It’s an open secret that most public corporations exhibit abysmal corporate governance. Insider management is skilled in using corporate by-laws against the shareholders that are nominally their bosses. One good example is HP’s acquisition of Compaq. Whatever the merits of the deal, the company (i.e. Carly Fiorina) spent half a billion dollars of shareholder’s money in PR expenditures opposed by a significant chunk of the said shareholders, lobbying for an outcome that would handsomely profit the same executives with retention bonuses, a flagrant case of self-dealing.
Most shares are owned by large institutional investors that are too lazy to do proper due diligence. In many case, they are pension funds or investment banks that curry management’ favor in the form of contracts. Index funds can’t even vote with their feet. The only way out would be for corporate by-laws to be standardized and made statutory, rather than one-offs rife with potential for abuse.
A simple question: if a board’s job is to hire and fire a company’s CEO, why is the CEO, who is after all a mere employee, allowed to participate in the board at all, let alone preside it? The CEO should be accountable to the board, not a member of it, or privy to the board’s deliberations. This is in part due to gross over-hyping of CEOs’ importance. What they do is neither unique or as rare a skill as is often supposed, and their prima donna demands should be resisted. Of course, most companies’ boards today are already dominated by their management, so the rot is set too deep to expunge easily.

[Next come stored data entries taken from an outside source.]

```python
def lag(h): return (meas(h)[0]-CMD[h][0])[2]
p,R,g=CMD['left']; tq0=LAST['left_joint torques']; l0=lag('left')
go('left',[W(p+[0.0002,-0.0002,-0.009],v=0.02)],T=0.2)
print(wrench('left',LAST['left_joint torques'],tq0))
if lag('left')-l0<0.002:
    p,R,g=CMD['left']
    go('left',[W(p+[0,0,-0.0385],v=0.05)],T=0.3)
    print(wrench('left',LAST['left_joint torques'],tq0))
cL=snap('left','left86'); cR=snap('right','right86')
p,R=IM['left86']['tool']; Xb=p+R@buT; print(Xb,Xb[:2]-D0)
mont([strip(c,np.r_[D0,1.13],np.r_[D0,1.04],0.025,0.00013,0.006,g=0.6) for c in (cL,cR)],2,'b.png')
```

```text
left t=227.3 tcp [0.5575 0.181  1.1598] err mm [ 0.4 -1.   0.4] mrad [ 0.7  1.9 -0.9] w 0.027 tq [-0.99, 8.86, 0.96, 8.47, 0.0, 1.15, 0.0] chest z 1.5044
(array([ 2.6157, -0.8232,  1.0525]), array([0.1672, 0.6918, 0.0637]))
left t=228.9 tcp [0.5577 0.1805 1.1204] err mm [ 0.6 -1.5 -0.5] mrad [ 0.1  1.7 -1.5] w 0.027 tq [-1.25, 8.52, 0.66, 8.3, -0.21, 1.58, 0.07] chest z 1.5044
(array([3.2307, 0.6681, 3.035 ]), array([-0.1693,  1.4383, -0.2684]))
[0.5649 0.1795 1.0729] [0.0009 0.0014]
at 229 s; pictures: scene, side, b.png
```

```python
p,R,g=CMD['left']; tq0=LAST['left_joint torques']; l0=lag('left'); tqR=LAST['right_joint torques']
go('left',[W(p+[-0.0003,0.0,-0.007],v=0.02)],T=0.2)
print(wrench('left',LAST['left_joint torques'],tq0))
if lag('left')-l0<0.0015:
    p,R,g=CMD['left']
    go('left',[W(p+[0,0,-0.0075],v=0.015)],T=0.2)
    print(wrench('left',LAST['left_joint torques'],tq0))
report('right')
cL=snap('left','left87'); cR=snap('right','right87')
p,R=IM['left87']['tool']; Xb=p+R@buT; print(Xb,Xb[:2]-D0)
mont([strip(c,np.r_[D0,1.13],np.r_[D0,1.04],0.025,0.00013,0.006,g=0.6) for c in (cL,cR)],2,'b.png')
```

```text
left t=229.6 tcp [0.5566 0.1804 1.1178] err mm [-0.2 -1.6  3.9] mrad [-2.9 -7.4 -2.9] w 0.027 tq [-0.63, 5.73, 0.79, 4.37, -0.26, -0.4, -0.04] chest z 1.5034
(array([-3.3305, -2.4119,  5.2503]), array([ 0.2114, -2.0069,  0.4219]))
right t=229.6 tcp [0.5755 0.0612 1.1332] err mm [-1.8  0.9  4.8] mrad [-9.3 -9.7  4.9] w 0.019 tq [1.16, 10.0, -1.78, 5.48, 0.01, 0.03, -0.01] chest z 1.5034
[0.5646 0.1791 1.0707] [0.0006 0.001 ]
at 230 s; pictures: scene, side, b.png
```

I concluded years ago that most public corporations are run by self-dealing kleptocracies. They loot most of the companies’ profits, and leave some crumbs to the shareholders. The only way to realize the true potential of investing in a profit-making enterprise is to be an active majority shareholder, either by buying a controlling stake (an option available only to those already wealthy) or by starting one yourself. Belgian financier Albert Frère had a saying “The difference between a big minority shareholder and a small minority shareholder is the difference between a big chump and a small chump”.